Last, the argument transform is a bit tricky. Some topic models requires different data for its documents. For example, DMRModel requires argument metadata in str type, but PLDAModel requires argument labels in List[str] type. Since Corpus holds an independent set of documents rather than being tied to a specific topic model, data types required by a topic model may be inconsistent when you add a corpus into that topic model. In this case, you can transform miscellaneous data to be fitted your topic model using argument transform. Following example maybe helps you:

from tomotopy import DMRModel
from tomotopy.utils import Corpus

corpus = Corpus()
corpus.add_doc("a b c d e".split(), a_data=1)
corpus.add_doc("e f g h i".split(), a_data=2)
corpus.add_doc("i j k l m".split(), a_data=3)

model = DMRModel(k=10)
model.add_corpus(corpus) 
# You lose `a_data` field in `corpus`, 
# and `metadata` that `DMRModel` requires is filled with default value, empty str.
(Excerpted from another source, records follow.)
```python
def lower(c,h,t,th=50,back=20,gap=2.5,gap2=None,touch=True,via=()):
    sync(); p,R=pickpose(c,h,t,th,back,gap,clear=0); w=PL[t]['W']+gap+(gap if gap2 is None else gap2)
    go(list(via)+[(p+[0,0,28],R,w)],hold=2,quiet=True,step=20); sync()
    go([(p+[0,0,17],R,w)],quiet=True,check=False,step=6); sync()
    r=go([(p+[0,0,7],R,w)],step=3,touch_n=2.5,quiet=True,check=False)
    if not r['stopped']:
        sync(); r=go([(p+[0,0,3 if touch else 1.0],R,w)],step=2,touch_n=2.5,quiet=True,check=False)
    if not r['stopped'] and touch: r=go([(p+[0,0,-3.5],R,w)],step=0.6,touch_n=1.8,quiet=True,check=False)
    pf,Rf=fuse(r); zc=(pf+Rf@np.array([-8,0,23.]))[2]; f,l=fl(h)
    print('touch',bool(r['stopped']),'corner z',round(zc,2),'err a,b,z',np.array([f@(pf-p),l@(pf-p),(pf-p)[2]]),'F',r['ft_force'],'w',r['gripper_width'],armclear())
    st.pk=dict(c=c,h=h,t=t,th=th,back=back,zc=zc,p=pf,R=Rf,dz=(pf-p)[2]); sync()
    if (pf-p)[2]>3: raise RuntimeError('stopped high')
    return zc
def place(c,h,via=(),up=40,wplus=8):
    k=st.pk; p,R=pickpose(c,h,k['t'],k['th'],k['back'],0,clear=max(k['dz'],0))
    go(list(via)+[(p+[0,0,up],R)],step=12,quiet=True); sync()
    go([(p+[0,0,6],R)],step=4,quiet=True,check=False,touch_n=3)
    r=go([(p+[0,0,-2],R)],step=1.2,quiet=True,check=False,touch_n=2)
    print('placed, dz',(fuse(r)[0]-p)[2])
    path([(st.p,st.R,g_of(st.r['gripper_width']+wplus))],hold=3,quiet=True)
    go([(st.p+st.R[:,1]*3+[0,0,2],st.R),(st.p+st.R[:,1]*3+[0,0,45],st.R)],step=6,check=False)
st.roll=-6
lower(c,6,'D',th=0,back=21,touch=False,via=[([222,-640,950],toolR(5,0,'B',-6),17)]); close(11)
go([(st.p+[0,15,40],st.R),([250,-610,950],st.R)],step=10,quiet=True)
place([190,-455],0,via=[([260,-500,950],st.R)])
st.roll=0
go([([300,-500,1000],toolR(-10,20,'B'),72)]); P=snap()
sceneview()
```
assert model.docs[0].metadata == ''
assert model.docs[1].metadata == ''
assert model.docs[2].metadata == ''

def transform_a_data_to_metadata(misc: dict):
  return {'metadata': str(misc['a_data'])}
# this function transforms `a_data` to `metadata`

model = DMRModel(k=10)
model.add_corpus(corpus, transform=transform_a_data_to_metadata)
# Now docs in `model` has non-default `metadata`, that generated from `a_data` field.

assert model.docs[0].metadata == '1'
assert model.docs[1].metadata == '2'
assert model.docs[2].metadata == '3'
batmanscode commented 3 years ago

Thank you @bab2min that was a very thorough explanation! Very much appreciated 😊. I think corpus might come in handy as I play around with more models.

Please consider adding your explanation and example to the docs. I think that would be helpful. Maybe you can put it right before "Parallel Sampling Algorithms".

bab2min commented 2 years ago

@batmanscode Thank you for the good suggestion. I'll insert it into documentation at the next update!